I am pissed off with my doctor and I hurt over the whole “Alcoholic” on my medical file.
I am pissed off with people that think the world fucken rotates around them and they message me to say that they can’t do roles they have volunteered on the same evening they are due to do it. I started as a volunteer as well but ended up in the manager role so when team members decide they can’t be arsed or bail at the last moment I feel so trapped as I don’t feel that I can let people down so I have to do it.
I am sad because tomorrow I am going with my Mum to visit my Aunty who has cancer, she is only expected to last a few more months and has already asked me to be one of the pallbearer at her funeral 😥 I haven’t been able to go and see her since she called it quits on her chemo as I have been unwell myself so have not been allowed anywhere near her. Tomorrow is going to be hard as it’s a few months since I last got to see her and I know she has declined a lot.
I’m also sad (and this is probably what started this whole shitty mood) because I went to visit my Mum last weekend and found that I couldn’t even look her in the eye for long. As I have been unpacking my emotional baggage on here and going through the emotions sober and feeling every moment, as much as I love my family it has resurfaced a lot of pain that is built around them.
Fuck, fuck, fuckity, fuck – sorry not sorry I had to let that out.
One thing that has scared me on this sober journey is the realization of just how close I came to ending it all and how many times I came close. This has been while I was drinking and also during my sober periods including this one. But now I have reached a point where something is different. The image above really does seem appropriate for where I am at right now. I have a blank canvas ahead of me and the rest of my journey is up to me. What gets written in my journal is pretty much there for the picking.
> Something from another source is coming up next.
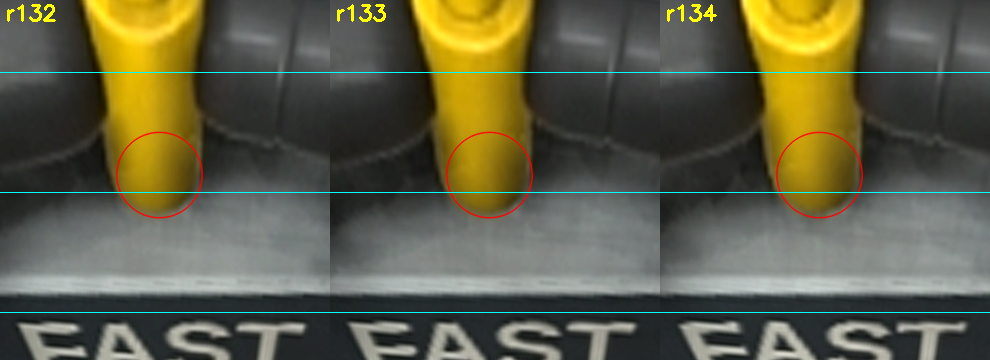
After reading a post on my good friends blog anna12hours here is the link to the post – https://wordpress.com/read/feeds/78621074/posts/2001850508 and the thing that it helped made me realize was just how much in denial that I was coping while being an alcoholic. I was a functioning guzzler (hence the name) I held down a job full time, got promoted to Management and then transferred to a city position in a bigger role in Management. To me I thought that was coping but inside I was dying and slowly killing myself. I was living in a haze, probably a really booze fumed haze, I wasn’t really living at all. I was so fucken numb, I was portraying to everyone that I was moving on from a broken relationship but inside I wasn’t dealing with jack shit. Now as much as it is hurting I am feeling, dealing and freeing myself. And I am doing this stone cold sober, raw, real and without any numbing. This is something I feel good about, I no longer see the point of ‘living’ a lie and bullshit if I can’t live it real what is the point. There are still parts I’m not ready to bring out or in order to protect others but what I have brought out was hard but worth it.
If by sharing all of this I can help people along the way and by telling my story they feel less alone then that is the silver lining.
Listen even in the silence the chances are I will be telling you something.